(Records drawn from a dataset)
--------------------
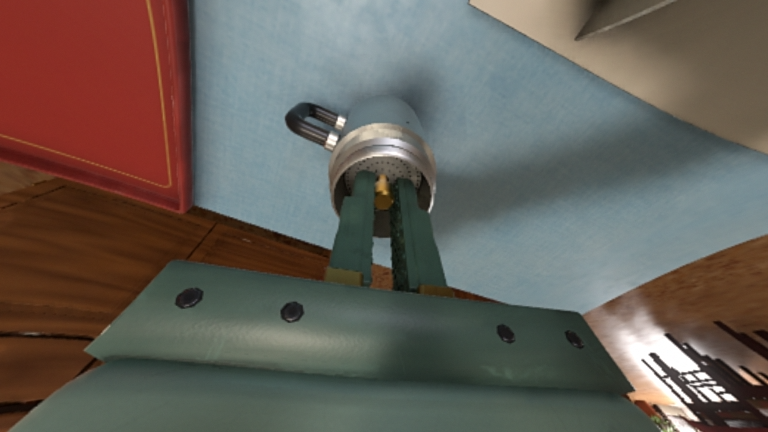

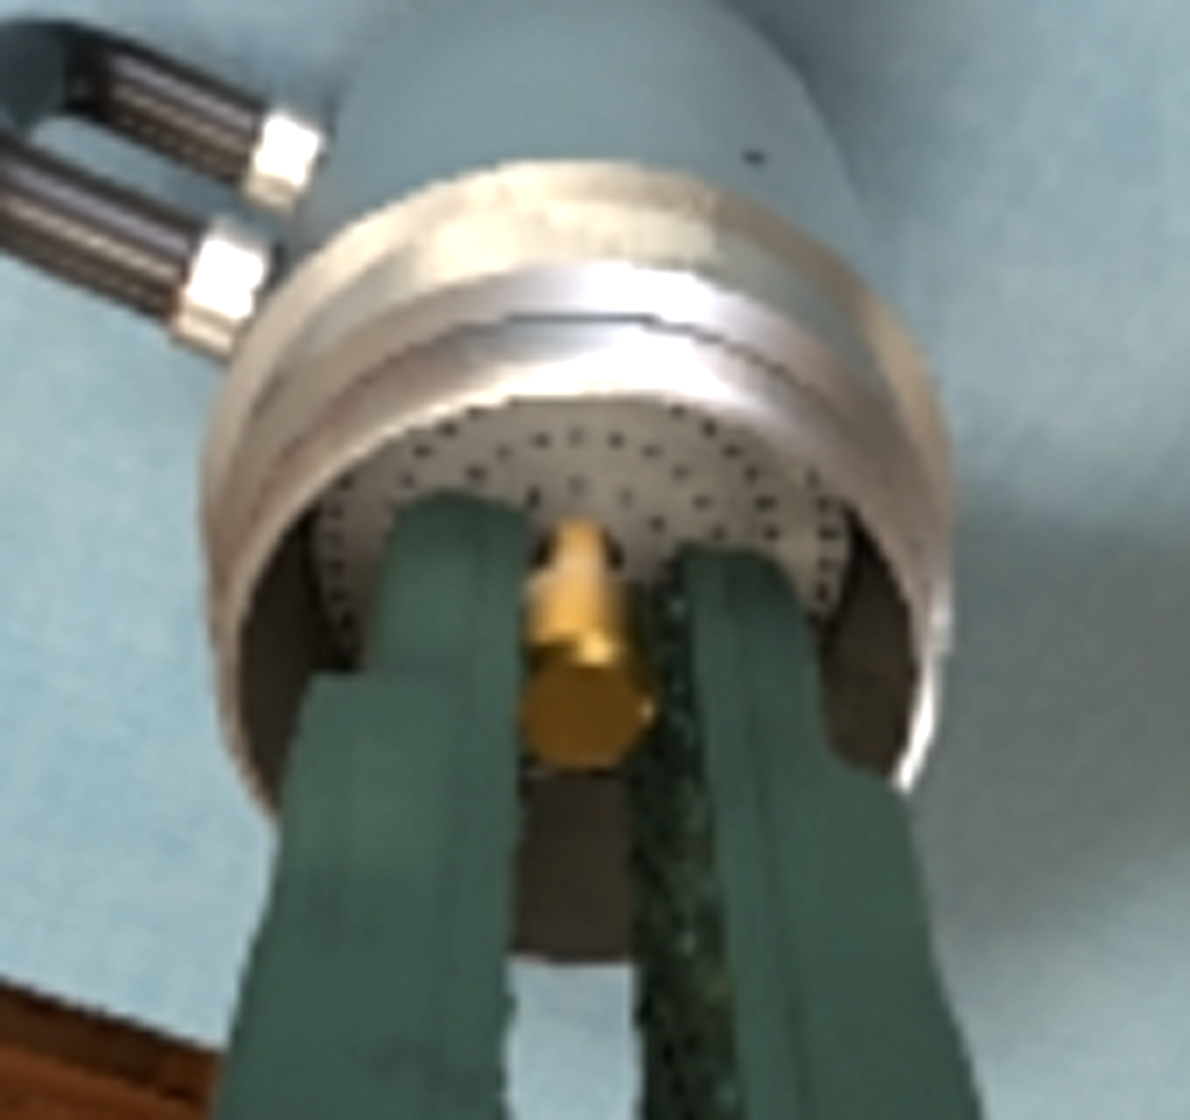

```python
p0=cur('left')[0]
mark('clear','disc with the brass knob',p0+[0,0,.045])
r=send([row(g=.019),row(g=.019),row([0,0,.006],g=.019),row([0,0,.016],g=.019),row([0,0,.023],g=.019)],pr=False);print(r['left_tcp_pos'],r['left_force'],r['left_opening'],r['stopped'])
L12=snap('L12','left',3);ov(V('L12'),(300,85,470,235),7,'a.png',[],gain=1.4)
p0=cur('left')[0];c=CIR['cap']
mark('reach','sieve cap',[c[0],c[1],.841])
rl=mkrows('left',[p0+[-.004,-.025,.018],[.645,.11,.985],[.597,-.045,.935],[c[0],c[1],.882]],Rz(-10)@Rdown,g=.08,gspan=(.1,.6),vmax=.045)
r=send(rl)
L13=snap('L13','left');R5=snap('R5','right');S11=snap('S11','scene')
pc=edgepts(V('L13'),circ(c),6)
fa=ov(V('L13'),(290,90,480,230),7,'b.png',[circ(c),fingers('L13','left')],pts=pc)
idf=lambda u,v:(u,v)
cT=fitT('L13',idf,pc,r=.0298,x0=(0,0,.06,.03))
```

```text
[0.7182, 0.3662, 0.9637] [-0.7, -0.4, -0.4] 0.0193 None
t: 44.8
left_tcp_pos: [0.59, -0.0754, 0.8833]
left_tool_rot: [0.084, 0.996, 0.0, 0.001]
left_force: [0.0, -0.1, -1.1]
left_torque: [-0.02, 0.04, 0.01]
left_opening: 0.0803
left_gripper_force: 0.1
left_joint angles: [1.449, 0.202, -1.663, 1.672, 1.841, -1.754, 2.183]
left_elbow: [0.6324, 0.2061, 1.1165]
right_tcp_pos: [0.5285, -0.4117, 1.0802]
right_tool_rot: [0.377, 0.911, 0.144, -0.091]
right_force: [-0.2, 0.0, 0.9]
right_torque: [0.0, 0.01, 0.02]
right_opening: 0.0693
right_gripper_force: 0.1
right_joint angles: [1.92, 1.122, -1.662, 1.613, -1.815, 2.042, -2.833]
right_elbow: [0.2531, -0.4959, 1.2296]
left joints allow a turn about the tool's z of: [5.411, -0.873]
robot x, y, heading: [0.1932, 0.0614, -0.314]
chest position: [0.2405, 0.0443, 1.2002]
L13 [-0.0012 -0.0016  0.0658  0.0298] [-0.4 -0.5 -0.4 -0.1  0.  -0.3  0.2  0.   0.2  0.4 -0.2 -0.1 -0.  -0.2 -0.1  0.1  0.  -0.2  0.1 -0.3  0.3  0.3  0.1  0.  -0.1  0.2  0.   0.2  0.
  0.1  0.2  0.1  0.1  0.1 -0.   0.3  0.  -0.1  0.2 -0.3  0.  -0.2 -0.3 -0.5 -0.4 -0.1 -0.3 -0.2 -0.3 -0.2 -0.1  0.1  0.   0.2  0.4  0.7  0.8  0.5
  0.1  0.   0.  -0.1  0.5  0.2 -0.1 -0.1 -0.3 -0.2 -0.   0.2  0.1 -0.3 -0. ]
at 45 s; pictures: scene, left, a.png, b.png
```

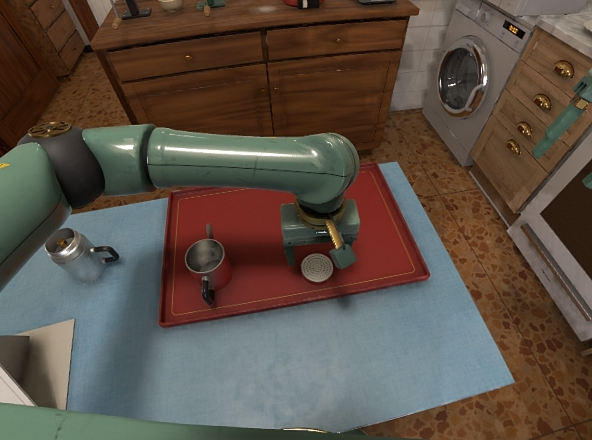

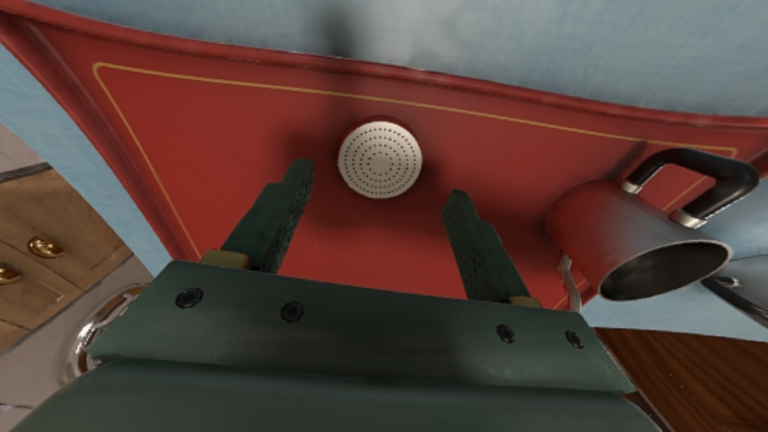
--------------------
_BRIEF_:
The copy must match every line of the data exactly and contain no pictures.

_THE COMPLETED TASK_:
```python
p0=cur('left')[0]
mark('clear','disc with the brass knob',p0+[0,0,.045])
r=send([row(g=.019),row(g=.019),row([0,0,.006],g=.019),row([0,0,.016],g=.019),row([0,0,.023],g=.019)],pr=False);print(r['left_tcp_pos'],r['left_force'],r['left_opening'],r['stopped'])
L12=snap('L12','left',3);ov(V('L12'),(300,85,470,235),7,'a.png',[],gain=1.4)
p0=cur('left')[0];c=CIR['cap']
mark('reach','sieve cap',[c[0],c[1],.841])
rl=mkrows('left',[p0+[-.004,-.025,.018],[.645,.11,.985],[.597,-.045,.935],[c[0],c[1],.882]],Rz(-10)@Rdown,g=.08,gspan=(.1,.6),vmax=.045)
r=send(rl)
L13=snap('L13','left');R5=snap('R5','right');S11=snap('S11','scene')
pc=edgepts(V('L13'),circ(c),6)
fa=ov(V('L13'),(290,90,480,230),7,'b.png',[circ(c),fingers('L13','left')],pts=pc)
idf=lambda u,v:(u,v)
cT=fitT('L13',idf,pc,r=.0298,x0=(0,0,.06,.03))
```

```text
[0.7182, 0.3662, 0.9637] [-0.7, -0.4, -0.4] 0.0193 None
t: 44.8
left_tcp_pos: [0.59, -0.0754, 0.8833]
left_tool_rot: [0.084, 0.996, 0.0, 0.001]
left_force: [0.0, -0.1, -1.1]
left_torque: [-0.02, 0.04, 0.01]
left_opening: 0.0803
left_gripper_force: 0.1
left_joint angles: [1.449, 0.202, -1.663, 1.672, 1.841, -1.754, 2.183]
left_elbow: [0.6324, 0.2061, 1.1165]
right_tcp_pos: [0.5285, -0.4117, 1.0802]
right_tool_rot: [0.377, 0.911, 0.144, -0.091]
right_force: [-0.2, 0.0, 0.9]
right_torque: [0.0, 0.01, 0.02]
right_opening: 0.0693
right_gripper_force: 0.1
right_joint angles: [1.92, 1.122, -1.662, 1.613, -1.815, 2.042, -2.833]
right_elbow: [0.2531, -0.4959, 1.2296]
left joints allow a turn about the tool's z of: [5.411, -0.873]
robot x, y, heading: [0.1932, 0.0614, -0.314]
chest position: [0.2405, 0.0443, 1.2002]
L13 [-0.0012 -0.0016  0.0658  0.0298] [-0.4 -0.5 -0.4 -0.1  0.  -0.3  0.2  0.   0.2  0.4 -0.2 -0.1 -0.  -0.2 -0.1  0.1  0.  -0.2  0.1 -0.3  0.3  0.3  0.1  0.  -0.1  0.2  0.   0.2  0.
  0.1  0.2  0.1  0.1  0.1 -0.   0.3  0.  -0.1  0.2 -0.3  0.  -0.2 -0.3 -0.5 -0.4 -0.1 -0.3 -0.2 -0.3 -0.2 -0.1  0.1  0.   0.2  0.4  0.7  0.8  0.5
  0.1  0.   0.  -0.1  0.5  0.2 -0.1 -0.1 -0.3 -0.2 -0.   0.2  0.1 -0.3 -0. ]
at 45 s; pictures: scene, left, a.png, b.png
```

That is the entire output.